At a discussion I participated in on instructions of Chief Akande, to shape party policy, one professor summed up the nature of the vision of the party that emerged as “Ijoba mekunu” or “Party Umu Obenye”, in the spirit of the Talakawa focused thrust of Aminu Kano. To see the in cross carpets as coming to party in the party, and think there is no ideology in Nigerian politics or that there is no, difference between PDP and APC is to miss the point of parties in evolution and watch a test of analytic power on the part of commentators.
The parties are clearly in evolution and the future of Nigeria depends on the expectation that power can swing back and forth between parties. Nigeria is richer for the fact that the alternative is not now only much bigger than those who were previously in opposition, to but it is developing an ideological bent.
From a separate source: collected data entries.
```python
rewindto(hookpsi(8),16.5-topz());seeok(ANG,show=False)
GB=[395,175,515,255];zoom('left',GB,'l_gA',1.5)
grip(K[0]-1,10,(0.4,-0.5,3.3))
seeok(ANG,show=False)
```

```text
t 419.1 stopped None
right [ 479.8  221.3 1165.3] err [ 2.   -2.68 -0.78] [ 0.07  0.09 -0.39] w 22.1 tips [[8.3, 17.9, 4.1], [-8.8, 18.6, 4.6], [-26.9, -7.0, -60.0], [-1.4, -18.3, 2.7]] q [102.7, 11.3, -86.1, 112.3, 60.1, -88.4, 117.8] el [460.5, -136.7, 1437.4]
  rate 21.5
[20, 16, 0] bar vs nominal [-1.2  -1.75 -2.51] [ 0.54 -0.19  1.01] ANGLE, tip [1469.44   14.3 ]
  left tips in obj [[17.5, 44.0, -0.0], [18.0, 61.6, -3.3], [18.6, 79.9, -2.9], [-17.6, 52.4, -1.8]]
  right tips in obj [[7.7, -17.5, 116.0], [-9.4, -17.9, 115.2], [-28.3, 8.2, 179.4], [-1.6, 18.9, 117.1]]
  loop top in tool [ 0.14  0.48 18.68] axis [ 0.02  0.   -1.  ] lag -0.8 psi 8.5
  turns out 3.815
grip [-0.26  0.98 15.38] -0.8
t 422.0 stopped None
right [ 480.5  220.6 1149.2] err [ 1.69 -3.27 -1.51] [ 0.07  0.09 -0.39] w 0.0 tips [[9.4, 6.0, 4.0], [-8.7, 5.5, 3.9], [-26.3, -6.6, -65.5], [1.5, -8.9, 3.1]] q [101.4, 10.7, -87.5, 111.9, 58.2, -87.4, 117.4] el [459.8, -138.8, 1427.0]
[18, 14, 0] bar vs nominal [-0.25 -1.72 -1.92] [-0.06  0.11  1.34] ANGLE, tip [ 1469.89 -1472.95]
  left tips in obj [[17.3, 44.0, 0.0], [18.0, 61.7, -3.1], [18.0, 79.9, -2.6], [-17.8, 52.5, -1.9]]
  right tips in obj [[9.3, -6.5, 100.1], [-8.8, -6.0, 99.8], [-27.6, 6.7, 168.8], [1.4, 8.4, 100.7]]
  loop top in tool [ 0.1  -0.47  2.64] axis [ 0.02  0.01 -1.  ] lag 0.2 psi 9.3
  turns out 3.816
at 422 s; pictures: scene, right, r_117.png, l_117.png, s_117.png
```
There are, in one orientation, or tendency in APC, people like myself who are more interested in principles, systems, values and institutions that shape human progress. Our path to the APC began with escalating roles in social enterprise and civil society, to trying to set the agenda for the political arena in 2007. On that track I was matched in the top traunch of the Presidential debates with candidates Umaru Yar’Adua and Muhammadu Buhari.
Mallam Yar’Adua was either unwilling or unable to come, so I debated General Buhari on that fateful nationally televised debate. As permanent video records indicate, my last words at the end of the debates as we shook hands was: “This country can be fixed, General; we can work together to change this country for our children. We must fix Nigeria!” In that spirit, I ended up in his hotel suite for dinner that night.
From that moment forward, the main role I have played has been to try to pull together a formidable opposition and help build a value platform on which it could rest. After the terribly rigged elections that brought Yar’Adua to office, I worked with General Buhari, Alhaji Atiku Abubakar and others to show how flawed those elections were. In 2010 and 2011 I worked, first with the late Chief Anthony Enahoro and Chief Olu Falae in pursuit of the same goal. When Asiwaju Bola Ahmed Tinubu invited me to accompany him on a similar mission a year ago, I confessed that I was near exhaustion on that track but will work with him where necessary.
He succeeded where we had failed and I have praised that accomplishment and been working, as promised, to help with future content and structure. I have no doubt that this is not perfection on day one but it is a strong head start in what may be one of the biggest left of centre, people-centred political movements in the world since Fabian socialism gripped the soul of Europe after World War II and catapulted the Labour Party into prominence in the United Kingdom.
This is both an article of faith and statement of hope on the one hand as it is a rigorous reading of trends on the other.